Por Héctor Nuno González
Nos causan ternura ciertas cosas que no deberían, los escritores y otros artistas latinos somos responsables en buena parte porque romantizamos la pobreza, y es que si se mira con frialdad no es para nada tierno que las abuelas de generaciones recientes trabajaran desde niñas como cocineras en los latifundios. Usted, madre moderna, ¿lo permitiría con su hija?
El querido Alí Primera no entra en ese saco, el coreano se preguntaba en su tiempo: ¿Por qué mueren tan temprano los campesinos de mi país? Morían entre chipo y demagogia, el poder latifundista promovido desde los gobiernos los oprimió y maltrató hasta volverlos sumisos y esclavos, tal cual hizo Diego de Lozada con los indios para “fundar” a Santiago de León de Caracas.
Esa sumisión pesa mucho en nuestra sociedad, esa sumisión en Las Vegas por ejemplo cuesta altos índice de pobreza, traducida en dolorosas cifras de embarazo precoz, poco respeto a la naturaleza que nos rodea, crecientes casos de maltrato a la mujer y un largo etcétera, todo derivado de un sistema desigual y opresor, del que a pesar de las medidas de los últimos años, no nos liberamos.
La sumisión a la que me refiero impedía e impide cuestionamientos esenciales, ¿por qué los patrones tienen casas gigantes y grandísimos pedazos de tierra? ¿Por qué nosotros tenemos conuco y rancho de bahareque? ¿Por qué la finca del general/gobernador/alcalde/diputado tiene tantas reses y nosotros solo tenemos un par?
En la época de gloriosa exportación de carne criada en El Charcote, comían “salao” las mayorías solo cuando el hombre de la casa salía a cazar. “Salao” llaman en el llano a toda proteína animal.
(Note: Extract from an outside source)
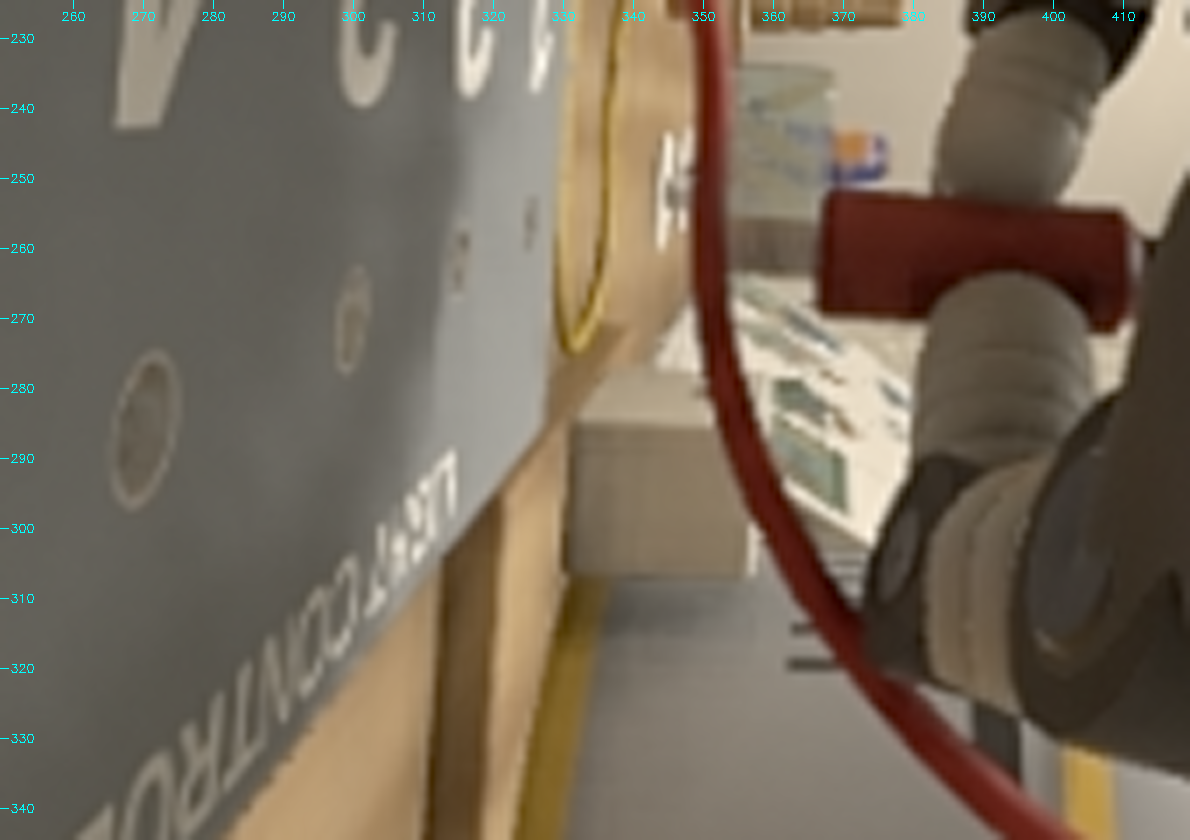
En Las Vegas, Tinaco y El Pao encontrarán múltiples historias de este tipo.   
“Erradicados” ciertos latifundios, ¿por qué los mercaderes del templo siguen aumentando más que los panes de Jesús? ¿Por qué seguimos viendo como normal que el marido maltrate a la mujer, o que un hombre la saque del seno familiar para llevárselo consigo, como si fuera un objeto? ¿Por qué el “patrón” sigue estando en el cielo y el peón en el infierno?  
Esa sumisión y malos fenómenos derivados del latifundio se manifiestan en la música llanera: “Soy un pobre campesino, nacido y criado en el campo yo nunca pude estudiar” – “Seguramente el rico y su capital, solo se ocupa de administrar su riqueza, el pobre casi no duerme contemplando su pobreza, soñando con el destino cuál será su mala suerte” – “Queréis que te atienda gabino, queréis que te bese gabán, queréis que te alise el copete, queréis que me ponga a lava, que te planche el liqui liqui si es que vas a parrandear” – “Así era que tú querías negrito lindo verme con la barrigota pa después abandonarme”.  
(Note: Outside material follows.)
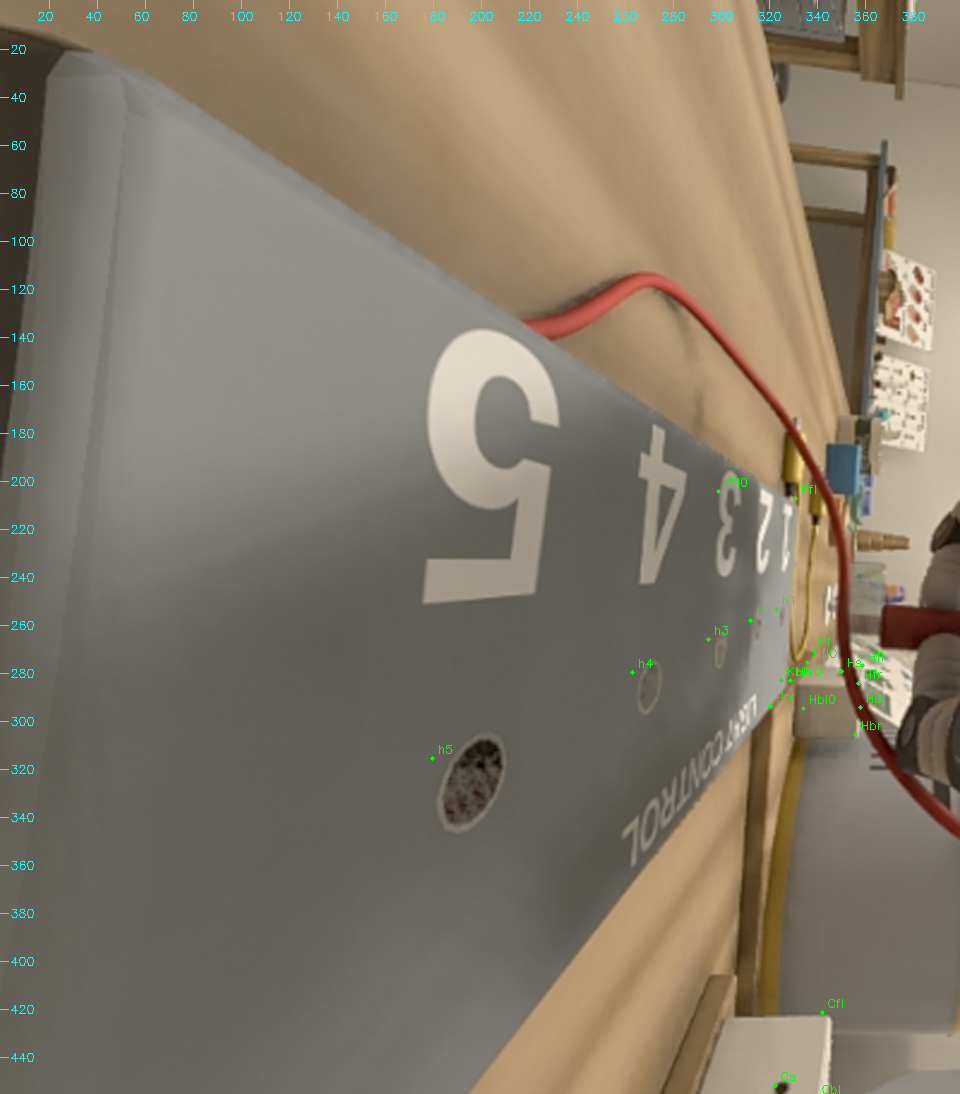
Escribo para invitar a pensar, es uno de los primeros pasos para salir de la sumisión congénita. Sea este espacio una invitación permanente a romper las cadenas que nos oprimen y atrasan como sociedad, erradiquemos “costumbres” del llano que más bien deberían llamarse malas costumbres.  
PD: Gracias a quienes comentaron por varias vías la primera entrega de esta serie, gracias por las luces aportadas. Seguimos adelante.